2.5. Lignin Characterization
The extracted lignin was characterized by ATR-FTIR spectroscopy (Perkin-Elmer Spectrum Two, Shelton, CT, USA).The FTIR spectrum of the commercial lignin (Sigma Aldrich, St. Louis, MO, USA) and our lignin spectra were compared and were similar. Spectra were analyzed to confirm the presence of key functional groups and structural features indicative of the lignin polymer. On Figure 2, the signals at 3400–3100 cm−1 correspond to O-H stretching of hydroxyl groups and may include absorbed water; 2980–2800 cm−1 bands correspond to C-H stretching vibrations, 1560 cm−1 bands correspond to aromatic ring stretching, and bands near 1000 cm−1 are consistent with ring vibrations overlapping with C-OH and C-O-C stretches [14,15].
Figure 2.
Attenuated total reflection Fourier transform infrared (ATR-FTIR) spectrum of lignin extracted from maize stover (Spectrum processing using eFTIR [16]).
3. Conclusions
The application of ultrasound significantly accelerates the reaction and enhances lignin solubilization in aqueous phases, leading to yields comparable to those reported in the literature without inducing significant alterations to their structure. This method provides the key advantages of operating at ambient temperatures and greatly reducing reaction times. Overall, ultrasonication use represents a substantial optimization of lignin extraction processes, presenting a more environmentally benign, fast, and efficient alternative to traditional approaches. Furthermore, this technique is consistent with the principles of the circular economy, as it promotes resource efficiency and minimizes waste generation.
Author Contributions
J.J.H.-D., A.C.A.-V., Z.V.B.-R., H.S.M.-H., P.J.R.-V., and P.A.C. contributed equally to this work. All authors have read and agreed to the published version of the manuscript.
Funding
This research was funded by Dirección de Apoyo a la Investigación y al Posgrado (DAIP), Universidad de Guanajuato.

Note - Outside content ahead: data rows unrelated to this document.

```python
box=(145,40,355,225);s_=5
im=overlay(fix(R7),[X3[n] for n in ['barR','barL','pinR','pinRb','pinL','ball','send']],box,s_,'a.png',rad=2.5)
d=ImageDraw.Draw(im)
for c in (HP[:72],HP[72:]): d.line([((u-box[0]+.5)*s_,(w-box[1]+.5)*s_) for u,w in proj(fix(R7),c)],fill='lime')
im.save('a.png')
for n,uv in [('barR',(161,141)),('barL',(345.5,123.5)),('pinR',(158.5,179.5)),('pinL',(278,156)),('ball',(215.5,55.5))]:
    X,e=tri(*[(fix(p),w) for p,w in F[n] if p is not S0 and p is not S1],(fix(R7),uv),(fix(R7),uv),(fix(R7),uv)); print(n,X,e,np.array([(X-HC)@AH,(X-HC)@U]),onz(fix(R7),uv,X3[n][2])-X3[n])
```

Institutional Review Board Statement
Not applicable.
Informed Consent Statement
Not applicable.
Data Availability Statement
The data presented in this study are available upon request from the corresponding author.
Acknowledgments
The research group gratefully acknowledgements the support received for the development of this project and extends its thanks to Dirección de Apoyo a la Investigación y al Posgrado (DAIP), Universidad de Guanajuato for the students’ scholarship; Gilberto Carreño-Aguilera and Saúl Villalobos-Pérez of División de Ingenierías for providing consumables and infrastructure; Alma Hortensia Serafín-Muñoz for their guidance and stimulating discussions and the use of Laboratorio de Ambiental II; the Laboratorio de Evaluación Toxicológica y Riesgos Ambientales (LETRA) led by Gustavo Cruz Jiménez and QFB; Claudia Karina Sánchez from the DCNE for the infrared spectrophotometry; and the developer F. Menges, creator of the software for FTIR data processing “Spectragryph—optical spectroscopy software,” Version 1.2.16.1, 2023, http://www.effemm2.de/spectragryph/, accessed on 20 June 2025. for the free license granted for the use of the Spectragryph software for the processing of infrared spectra.
Conflicts of Interest
The authors declare no conflicts of interest.